Cleanliness is Next to Cultiness
by Mel Zee
In May, I left an A.A/twelve-step-based residential treatment centre after a two-month stay. It was an intense, rewarding experience, but left me feeling pretty confused. I learned a lot about myself, but I also learned that A.A/N.A in its entirety is not for me. In the same sense that the fundamentals of Christianity are both beautiful and humbling, so too are those of twelve step programs. I can read passages in the Bible and admit that they make a lot of sense, but I’m not about to go become a nun. And I’m not going to become a full-time resident in the house of A.A either. Twelve-step programs teach that we are not bad people for being addicts, but that we’re sick people—body, mind, and spirit. This was totally true for me. I was addicted to opiates and had given up on pretty much everything except getting high. In treatment, I worked through the steps, got honest with myself, and learned to trust others with my deepest, darkest shit and started to believe that my lifewasn’t the problem, my thinkingwas. I give so muchcredit to the treatment centre I went to for what I learned, but I still left there feeling stifled. I felt terrified—like I wasn’t doing everything I was supposed to do, when I was supposed to do it, and would, therefore fail. I started to feel angry (the way I’d imagine a disillusioned cult-member feels when they realize some of what they were told was an outright lie). I wanted to do everything I was supposed to do, but some of it just felt wrong to me. A.A is scary to a lot of people because it’s so cloistered.

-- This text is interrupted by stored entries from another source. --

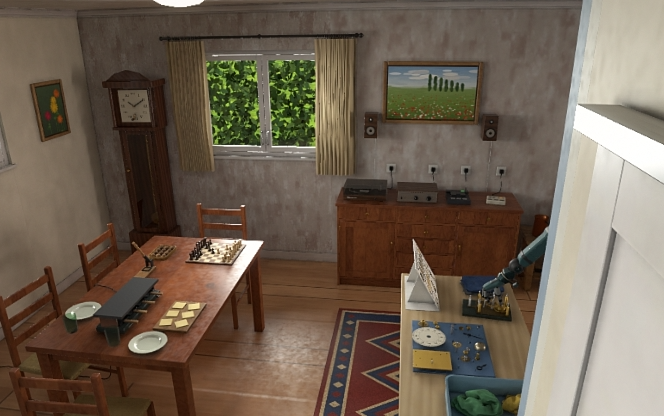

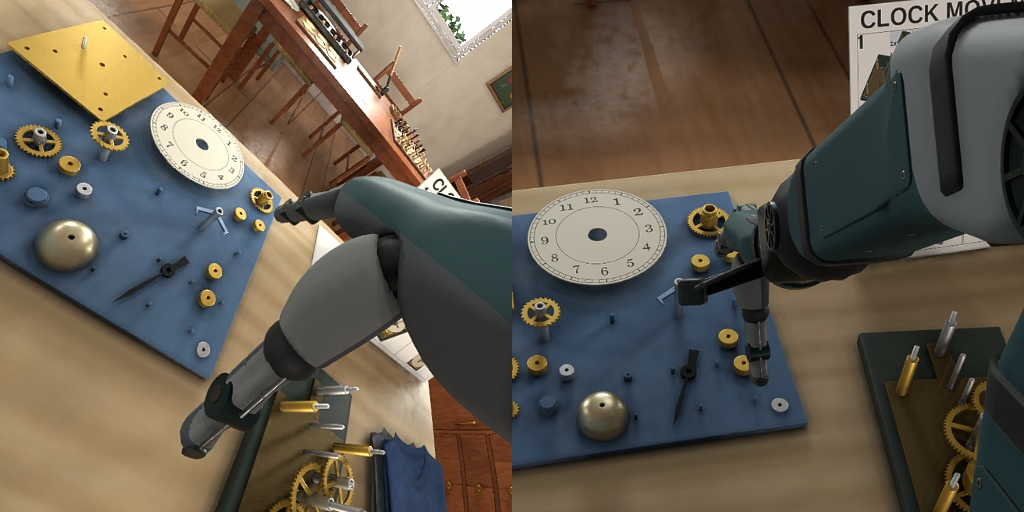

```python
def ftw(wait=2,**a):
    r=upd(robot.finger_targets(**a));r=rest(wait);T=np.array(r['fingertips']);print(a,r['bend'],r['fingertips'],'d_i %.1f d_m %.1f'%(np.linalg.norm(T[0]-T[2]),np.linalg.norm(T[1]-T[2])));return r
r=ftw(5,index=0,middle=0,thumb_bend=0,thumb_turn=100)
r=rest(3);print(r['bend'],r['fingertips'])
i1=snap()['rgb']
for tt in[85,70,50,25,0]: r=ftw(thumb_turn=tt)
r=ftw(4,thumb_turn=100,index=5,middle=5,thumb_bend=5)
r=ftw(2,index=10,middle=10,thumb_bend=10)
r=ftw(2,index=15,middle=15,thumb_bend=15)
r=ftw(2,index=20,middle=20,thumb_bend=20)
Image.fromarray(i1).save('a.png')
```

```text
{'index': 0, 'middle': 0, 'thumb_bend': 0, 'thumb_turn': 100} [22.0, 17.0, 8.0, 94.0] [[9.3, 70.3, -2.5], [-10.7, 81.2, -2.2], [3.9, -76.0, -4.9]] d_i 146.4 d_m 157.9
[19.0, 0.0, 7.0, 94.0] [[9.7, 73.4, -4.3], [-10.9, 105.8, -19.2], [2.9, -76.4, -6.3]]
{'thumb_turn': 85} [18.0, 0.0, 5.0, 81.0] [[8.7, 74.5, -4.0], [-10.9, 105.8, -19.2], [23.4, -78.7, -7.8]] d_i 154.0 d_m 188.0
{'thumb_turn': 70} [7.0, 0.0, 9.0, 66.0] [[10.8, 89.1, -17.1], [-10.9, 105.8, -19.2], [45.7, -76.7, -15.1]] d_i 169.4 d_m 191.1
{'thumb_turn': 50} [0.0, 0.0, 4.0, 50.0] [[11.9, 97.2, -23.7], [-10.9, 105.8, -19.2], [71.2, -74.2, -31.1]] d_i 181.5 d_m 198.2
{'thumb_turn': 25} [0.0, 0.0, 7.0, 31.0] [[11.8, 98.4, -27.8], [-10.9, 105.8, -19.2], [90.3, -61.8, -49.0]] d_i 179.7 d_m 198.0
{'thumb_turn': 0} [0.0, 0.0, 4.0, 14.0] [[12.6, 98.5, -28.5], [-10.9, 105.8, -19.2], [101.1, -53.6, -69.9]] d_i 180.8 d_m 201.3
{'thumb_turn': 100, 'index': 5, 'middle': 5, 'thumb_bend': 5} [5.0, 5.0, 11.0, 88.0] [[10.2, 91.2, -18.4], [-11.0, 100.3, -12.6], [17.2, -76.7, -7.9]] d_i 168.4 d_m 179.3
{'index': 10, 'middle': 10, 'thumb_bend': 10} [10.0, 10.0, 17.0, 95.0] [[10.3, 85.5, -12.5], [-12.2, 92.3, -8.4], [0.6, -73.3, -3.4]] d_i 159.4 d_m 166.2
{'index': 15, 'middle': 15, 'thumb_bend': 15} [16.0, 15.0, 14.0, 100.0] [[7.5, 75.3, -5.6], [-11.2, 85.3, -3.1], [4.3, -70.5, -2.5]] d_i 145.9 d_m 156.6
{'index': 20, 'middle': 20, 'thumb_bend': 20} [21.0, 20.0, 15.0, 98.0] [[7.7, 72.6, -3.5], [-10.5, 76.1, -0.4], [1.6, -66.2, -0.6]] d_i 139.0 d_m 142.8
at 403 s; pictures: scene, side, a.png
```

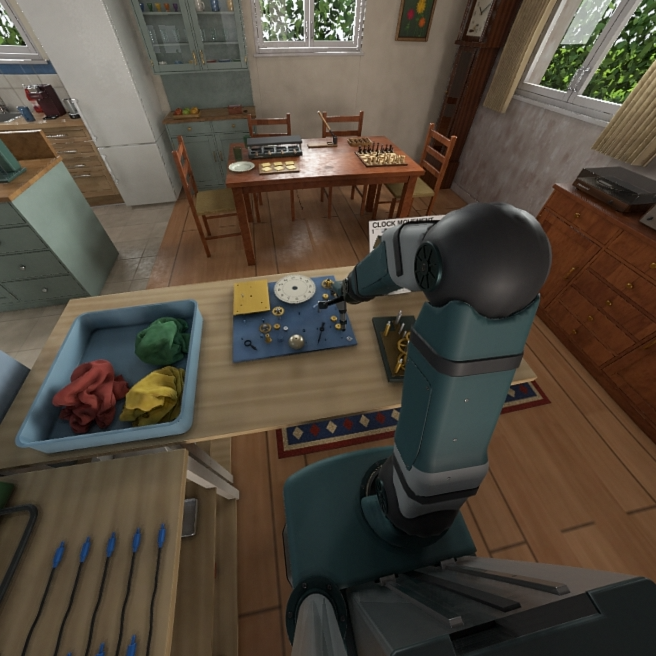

It tells you, “this is the way it needs to be done, otherwise you’re doomed to relapse and die.” And that’s fucking suffocating. The more I feared relapse, the more it was on my mind, and the more it was on my mind, the more real it became. The more real it became, the more it started to exist. And as soon as it really started to exist, I wanted to use because I spent more time focusing on my fear of relapse than on all the positive things that helped me stay clean in the first place.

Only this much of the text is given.